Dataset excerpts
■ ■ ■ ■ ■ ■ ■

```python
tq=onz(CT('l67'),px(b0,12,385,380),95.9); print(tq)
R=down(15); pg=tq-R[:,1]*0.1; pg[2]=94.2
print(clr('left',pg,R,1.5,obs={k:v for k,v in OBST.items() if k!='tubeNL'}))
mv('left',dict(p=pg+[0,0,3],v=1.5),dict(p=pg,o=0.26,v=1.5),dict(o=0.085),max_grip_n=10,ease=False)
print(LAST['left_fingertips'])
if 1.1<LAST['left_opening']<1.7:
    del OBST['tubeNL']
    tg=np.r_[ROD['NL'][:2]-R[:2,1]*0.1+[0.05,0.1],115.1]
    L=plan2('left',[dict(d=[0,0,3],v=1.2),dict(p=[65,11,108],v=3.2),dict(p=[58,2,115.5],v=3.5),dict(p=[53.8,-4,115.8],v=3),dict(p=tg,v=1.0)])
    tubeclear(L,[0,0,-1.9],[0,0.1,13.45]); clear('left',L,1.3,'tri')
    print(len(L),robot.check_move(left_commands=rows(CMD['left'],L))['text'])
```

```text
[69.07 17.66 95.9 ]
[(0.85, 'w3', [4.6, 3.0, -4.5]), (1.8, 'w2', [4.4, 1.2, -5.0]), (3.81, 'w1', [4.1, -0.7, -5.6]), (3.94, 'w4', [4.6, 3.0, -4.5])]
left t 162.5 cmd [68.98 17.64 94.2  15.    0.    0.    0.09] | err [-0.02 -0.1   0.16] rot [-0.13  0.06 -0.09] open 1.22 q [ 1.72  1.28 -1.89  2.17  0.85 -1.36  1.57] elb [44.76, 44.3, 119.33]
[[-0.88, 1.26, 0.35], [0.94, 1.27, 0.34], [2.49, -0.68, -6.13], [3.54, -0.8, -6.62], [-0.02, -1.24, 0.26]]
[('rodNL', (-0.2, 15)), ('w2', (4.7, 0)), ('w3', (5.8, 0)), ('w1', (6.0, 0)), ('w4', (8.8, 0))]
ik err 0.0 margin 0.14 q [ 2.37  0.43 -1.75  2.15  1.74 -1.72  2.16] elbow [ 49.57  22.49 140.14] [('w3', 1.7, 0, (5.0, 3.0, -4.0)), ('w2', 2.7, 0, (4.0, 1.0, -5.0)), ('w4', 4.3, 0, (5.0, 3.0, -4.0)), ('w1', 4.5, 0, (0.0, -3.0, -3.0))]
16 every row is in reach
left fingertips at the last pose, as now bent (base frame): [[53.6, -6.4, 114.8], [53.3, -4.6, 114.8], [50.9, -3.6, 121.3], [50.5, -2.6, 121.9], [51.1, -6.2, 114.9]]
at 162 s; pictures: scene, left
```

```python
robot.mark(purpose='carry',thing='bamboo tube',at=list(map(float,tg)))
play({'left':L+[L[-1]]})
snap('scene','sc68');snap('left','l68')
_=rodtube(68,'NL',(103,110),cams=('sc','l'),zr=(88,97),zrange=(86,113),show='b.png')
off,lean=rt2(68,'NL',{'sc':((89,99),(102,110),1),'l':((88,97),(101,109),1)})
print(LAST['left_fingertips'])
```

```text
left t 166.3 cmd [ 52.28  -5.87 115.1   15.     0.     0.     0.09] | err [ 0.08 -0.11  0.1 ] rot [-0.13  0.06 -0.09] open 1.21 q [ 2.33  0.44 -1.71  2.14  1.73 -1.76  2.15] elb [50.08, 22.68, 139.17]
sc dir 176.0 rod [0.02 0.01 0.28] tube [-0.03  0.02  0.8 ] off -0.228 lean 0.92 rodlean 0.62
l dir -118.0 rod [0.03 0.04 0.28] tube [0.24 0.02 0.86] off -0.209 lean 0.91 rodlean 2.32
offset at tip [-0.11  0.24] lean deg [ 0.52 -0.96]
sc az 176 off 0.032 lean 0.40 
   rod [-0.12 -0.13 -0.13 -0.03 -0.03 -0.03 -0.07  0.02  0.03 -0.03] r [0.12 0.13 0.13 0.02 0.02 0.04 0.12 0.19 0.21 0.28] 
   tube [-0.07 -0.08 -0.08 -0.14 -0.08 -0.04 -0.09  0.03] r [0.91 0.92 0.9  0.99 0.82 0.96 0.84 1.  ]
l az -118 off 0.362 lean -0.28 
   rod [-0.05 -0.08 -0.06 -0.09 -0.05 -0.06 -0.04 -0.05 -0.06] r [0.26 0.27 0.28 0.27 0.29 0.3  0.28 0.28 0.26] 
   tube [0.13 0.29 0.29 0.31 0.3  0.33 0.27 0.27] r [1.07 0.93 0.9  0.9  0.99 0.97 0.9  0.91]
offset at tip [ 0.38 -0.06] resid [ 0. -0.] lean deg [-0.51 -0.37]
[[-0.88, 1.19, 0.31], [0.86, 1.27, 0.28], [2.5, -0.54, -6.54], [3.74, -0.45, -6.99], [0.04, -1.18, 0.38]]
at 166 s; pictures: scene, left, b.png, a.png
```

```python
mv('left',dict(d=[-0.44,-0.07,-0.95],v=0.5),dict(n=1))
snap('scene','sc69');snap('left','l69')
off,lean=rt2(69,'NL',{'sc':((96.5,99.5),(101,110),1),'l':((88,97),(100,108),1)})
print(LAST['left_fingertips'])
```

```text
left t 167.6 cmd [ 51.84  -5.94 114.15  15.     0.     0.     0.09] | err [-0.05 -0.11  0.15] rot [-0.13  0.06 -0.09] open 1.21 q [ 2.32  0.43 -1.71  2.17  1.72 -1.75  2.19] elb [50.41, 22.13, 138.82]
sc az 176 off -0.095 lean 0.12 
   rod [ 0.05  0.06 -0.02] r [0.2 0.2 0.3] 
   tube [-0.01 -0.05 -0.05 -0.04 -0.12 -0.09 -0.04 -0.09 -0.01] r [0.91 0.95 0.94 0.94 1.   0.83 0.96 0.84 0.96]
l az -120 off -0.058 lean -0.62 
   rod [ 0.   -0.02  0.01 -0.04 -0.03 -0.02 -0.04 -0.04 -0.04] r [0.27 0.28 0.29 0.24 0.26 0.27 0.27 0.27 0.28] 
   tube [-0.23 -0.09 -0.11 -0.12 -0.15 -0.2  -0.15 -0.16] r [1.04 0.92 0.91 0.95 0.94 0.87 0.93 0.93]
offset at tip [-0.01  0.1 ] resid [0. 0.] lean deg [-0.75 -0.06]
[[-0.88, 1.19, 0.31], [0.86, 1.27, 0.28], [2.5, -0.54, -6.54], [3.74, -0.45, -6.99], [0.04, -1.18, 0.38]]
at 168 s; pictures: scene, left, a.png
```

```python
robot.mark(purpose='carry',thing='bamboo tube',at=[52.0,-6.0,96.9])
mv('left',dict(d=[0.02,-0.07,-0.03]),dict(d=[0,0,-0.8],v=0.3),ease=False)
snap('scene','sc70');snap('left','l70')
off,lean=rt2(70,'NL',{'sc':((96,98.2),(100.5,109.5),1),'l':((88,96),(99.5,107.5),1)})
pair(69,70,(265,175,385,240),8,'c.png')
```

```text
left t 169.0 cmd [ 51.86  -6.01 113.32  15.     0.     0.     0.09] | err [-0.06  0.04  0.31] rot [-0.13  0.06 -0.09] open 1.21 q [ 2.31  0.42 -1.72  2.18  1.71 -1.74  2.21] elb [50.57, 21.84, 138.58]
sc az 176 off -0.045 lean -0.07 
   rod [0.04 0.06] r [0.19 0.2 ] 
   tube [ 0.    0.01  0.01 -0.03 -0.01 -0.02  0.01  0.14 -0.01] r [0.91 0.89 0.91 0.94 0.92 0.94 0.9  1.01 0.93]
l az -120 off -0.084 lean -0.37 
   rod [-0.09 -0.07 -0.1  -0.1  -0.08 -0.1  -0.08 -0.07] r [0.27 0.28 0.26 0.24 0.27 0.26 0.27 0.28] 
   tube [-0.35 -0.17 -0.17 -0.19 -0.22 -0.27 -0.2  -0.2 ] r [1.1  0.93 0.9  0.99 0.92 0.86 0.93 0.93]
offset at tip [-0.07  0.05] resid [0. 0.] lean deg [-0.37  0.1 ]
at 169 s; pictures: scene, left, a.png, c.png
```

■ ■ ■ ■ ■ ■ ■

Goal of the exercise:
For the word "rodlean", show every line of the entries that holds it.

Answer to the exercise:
sc dir 176.0 rod [0.02 0.01 0.28] tube [-0.03  0.02  0.8 ] off -0.228 lean 0.92 rodlean 0.62
l dir -118.0 rod [0.03 0.04 0.28] tube [0.24 0.02 0.86] off -0.209 lean 0.91 rodlean 2.32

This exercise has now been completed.